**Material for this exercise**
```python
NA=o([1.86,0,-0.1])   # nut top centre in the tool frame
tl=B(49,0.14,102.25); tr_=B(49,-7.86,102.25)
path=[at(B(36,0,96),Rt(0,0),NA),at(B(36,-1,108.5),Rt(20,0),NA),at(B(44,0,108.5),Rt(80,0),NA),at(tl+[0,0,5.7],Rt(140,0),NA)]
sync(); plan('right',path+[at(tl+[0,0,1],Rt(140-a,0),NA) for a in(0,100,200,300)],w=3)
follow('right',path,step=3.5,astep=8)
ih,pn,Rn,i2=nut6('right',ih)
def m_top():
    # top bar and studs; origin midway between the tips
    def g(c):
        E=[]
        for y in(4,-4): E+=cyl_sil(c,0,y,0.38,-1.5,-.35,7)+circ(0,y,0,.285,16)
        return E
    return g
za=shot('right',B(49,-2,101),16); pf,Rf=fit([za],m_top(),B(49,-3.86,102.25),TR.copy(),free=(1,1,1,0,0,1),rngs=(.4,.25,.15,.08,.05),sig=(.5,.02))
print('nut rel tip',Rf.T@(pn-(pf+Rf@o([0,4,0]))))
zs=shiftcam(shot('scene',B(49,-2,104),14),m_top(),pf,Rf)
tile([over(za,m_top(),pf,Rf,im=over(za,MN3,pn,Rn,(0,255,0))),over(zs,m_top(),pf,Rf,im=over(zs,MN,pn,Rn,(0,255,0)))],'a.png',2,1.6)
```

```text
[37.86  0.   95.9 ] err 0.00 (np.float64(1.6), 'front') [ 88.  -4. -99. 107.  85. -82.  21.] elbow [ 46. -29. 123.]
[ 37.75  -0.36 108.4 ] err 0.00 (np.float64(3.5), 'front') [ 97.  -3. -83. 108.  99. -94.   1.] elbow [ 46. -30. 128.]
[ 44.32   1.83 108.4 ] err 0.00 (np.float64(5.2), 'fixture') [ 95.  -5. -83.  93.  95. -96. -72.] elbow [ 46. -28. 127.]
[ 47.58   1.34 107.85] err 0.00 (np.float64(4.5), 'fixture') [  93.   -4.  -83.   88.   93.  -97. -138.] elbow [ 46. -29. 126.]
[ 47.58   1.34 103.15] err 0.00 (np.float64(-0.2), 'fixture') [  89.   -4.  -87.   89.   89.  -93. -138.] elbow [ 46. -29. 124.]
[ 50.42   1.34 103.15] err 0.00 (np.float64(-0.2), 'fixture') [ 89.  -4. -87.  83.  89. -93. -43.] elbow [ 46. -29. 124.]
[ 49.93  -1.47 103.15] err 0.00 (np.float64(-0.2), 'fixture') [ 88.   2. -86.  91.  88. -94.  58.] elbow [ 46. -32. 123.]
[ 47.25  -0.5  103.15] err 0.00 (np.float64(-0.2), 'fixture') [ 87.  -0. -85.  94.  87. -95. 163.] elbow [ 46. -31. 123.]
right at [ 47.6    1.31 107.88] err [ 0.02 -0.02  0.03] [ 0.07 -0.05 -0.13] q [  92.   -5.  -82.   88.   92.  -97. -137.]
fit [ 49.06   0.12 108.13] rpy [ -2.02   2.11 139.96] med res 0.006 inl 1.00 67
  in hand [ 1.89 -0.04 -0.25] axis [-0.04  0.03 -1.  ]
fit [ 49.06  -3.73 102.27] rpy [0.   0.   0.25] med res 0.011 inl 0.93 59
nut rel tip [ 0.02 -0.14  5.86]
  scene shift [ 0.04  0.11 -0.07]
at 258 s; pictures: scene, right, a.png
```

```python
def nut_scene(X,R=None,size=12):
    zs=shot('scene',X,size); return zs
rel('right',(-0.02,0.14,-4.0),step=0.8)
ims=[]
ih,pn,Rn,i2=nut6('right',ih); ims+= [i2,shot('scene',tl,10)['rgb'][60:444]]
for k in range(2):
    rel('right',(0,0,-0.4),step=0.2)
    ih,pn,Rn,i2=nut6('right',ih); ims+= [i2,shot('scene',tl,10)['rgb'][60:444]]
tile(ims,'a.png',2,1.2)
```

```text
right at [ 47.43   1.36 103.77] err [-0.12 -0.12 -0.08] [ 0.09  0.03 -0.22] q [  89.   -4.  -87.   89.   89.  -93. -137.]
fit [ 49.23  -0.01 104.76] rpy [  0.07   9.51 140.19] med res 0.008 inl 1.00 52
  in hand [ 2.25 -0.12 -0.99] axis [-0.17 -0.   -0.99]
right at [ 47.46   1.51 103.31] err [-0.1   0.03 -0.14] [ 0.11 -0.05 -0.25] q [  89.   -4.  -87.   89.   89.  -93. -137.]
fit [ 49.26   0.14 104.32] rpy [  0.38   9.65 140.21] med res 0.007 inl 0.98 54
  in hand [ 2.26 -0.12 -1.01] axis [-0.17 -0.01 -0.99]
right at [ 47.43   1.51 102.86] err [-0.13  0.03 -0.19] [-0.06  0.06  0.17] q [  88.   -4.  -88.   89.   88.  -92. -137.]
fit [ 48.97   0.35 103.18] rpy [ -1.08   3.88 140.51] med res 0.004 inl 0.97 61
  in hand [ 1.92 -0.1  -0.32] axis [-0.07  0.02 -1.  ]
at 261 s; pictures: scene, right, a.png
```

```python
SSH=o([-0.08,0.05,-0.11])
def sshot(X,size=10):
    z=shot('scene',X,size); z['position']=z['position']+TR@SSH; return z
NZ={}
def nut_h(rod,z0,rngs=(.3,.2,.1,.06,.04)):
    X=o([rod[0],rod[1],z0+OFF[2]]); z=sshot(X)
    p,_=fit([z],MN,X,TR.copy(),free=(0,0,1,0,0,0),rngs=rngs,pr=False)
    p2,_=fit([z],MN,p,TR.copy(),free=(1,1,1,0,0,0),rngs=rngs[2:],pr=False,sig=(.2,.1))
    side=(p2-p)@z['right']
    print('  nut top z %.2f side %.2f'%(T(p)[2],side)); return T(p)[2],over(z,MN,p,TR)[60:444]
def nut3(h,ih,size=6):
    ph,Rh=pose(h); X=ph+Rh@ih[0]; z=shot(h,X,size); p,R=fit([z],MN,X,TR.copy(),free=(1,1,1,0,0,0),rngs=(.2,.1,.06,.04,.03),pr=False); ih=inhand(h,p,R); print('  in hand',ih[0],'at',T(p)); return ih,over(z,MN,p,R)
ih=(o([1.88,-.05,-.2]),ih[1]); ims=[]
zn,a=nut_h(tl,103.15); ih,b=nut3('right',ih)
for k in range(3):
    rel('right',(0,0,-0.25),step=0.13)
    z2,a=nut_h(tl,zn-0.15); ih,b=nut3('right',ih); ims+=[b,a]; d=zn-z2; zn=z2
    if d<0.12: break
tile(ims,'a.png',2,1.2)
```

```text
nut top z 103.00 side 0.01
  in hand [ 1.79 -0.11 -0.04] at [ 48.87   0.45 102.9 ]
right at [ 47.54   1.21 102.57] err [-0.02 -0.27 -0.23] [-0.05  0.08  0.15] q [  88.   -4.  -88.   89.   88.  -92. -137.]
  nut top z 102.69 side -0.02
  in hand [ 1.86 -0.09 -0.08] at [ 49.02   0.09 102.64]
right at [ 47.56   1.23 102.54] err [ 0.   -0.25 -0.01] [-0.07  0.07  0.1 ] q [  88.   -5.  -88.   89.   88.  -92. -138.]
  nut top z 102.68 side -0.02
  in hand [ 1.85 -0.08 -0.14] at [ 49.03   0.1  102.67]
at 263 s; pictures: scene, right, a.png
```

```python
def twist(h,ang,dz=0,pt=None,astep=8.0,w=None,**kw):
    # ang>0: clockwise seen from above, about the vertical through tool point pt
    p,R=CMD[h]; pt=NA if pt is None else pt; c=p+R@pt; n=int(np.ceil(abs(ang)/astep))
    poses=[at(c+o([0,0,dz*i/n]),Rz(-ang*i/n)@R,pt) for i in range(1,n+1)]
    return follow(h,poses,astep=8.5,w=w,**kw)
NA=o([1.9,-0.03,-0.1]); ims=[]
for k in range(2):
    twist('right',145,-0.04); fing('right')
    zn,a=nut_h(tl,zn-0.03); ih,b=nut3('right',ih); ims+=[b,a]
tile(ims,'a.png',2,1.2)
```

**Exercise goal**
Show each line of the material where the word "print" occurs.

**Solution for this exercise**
print('nut rel tip',Rf.T@(pn-(pf+Rf@o([0,4,0]))))
    print('  nut top z %.2f side %.2f'%(T(p)[2],side)); return T(p)[2],over(z,MN,p,TR)[60:444]
    ph,Rh=pose(h); X=ph+Rh@ih[0]; z=shot(h,X,size); p,R=fit([z],MN,X,TR.copy(),free=(1,1,1,0,0,0),rngs=(.2,.1,.06,.04,.03),pr=False); ih=inhand(h,p,R); print('  in hand',ih[0],'at',T(p)); return ih,over(z,MN,p,R)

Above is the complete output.